O início de um tratamento psicanalítico é uma etapa crucial no processo terapêutico. É nesse momento que pilares como a associação livre, a transferência e a resistência ganham vida e assumem papéis fundamentais na prática clínica, até mesmo na contemporaneidade. 

Mas será que as orientações de Freud, escritas em 1913, ainda são aplicáveis hoje? 

A proposta aqui é explorar essas bases da psicanálise e entender como elas dialogam com a prática clínica atual. Freud, em seu texto "O Início do Tratamento", nos deixa um legado teórico importante não só para quem estuda ou pratica psicanálise, mas também para quem busca compreender melhor os alicerces dessa abordagem.
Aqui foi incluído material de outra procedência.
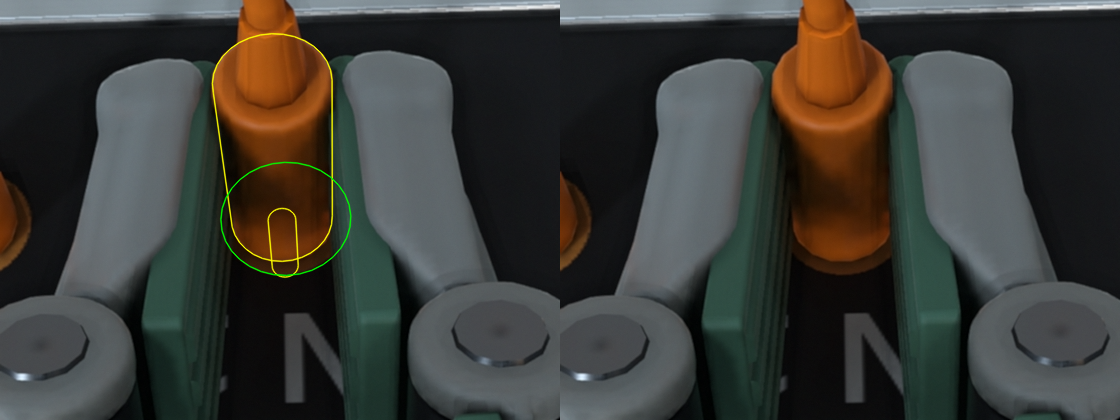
Revisitá-lo é um exercício de leitura crítica e reflexão sobre como aplicar essas ideias em um mundo tão diferente daquele em que foram concebidas.

Freud escrevia em um período de grandes transformações culturais e científicas. A Europa estava à beira da Primeira Guerra Mundial, e áreas como psicologia e ciências humanas desafiavam modelos tradicionais de ciência. Era também um momento de expansão da psicanálise, que destacava o inconsciente e a sexualidade como temas centrais – algo revolucionário para a época. Em 1913, Freud já havia publicado obras marcantes como A Interpretação dos Sonhos (1900) e Três Ensaios sobre a Teoria da Sexualidade (1905). Seu trabalho estava focado em consolidar a psicanálise como ciência, enfrentando tanto críticas quanto isolamento. Nesse contexto, conceitos como transferência e resistência, que permeiam o texto "O Início do Tratamento", começaram a tomar forma.

Suas orientações indicam que, nos primeiros momentos da análise, não importa como o paciente escolhe começar. Muitos chegam com roteiros prontos: querem narrar sua história cronologicamente ou focar em algo que julgam relevante. O papel do analista, segundo Freud, é apresentar a regra fundamental: "fale tudo o que vier à mente, sem filtros". Hoje, essa abordagem pode ser adaptada. Não é mais necessário formalizar essa regra de maneira tão direta. Explica-se apenas que não há roteiro certo ou errado, que o espaço é livre e sem censuras. Isso facilita a conexão do paciente com seus próprios conteúdos, mesmo que inicialmente ele se sinta perdido.

Freud também alertava que, com o tempo, o inconsciente se manifesta de formas mais sutis, muitas vezes por meio de resistências: silêncios, desviações ou discursos ensaiados. Nesse ponto, o analista precisa manejar essas dinâmicas, ajudando o paciente a voltar ao fluxo da associação livre, sem seguir os “roteiros prontos”. Esse equilíbrio entre liberdade e manejo cuidadoso é uma arte que continua essencial para a psicanálise contemporânea.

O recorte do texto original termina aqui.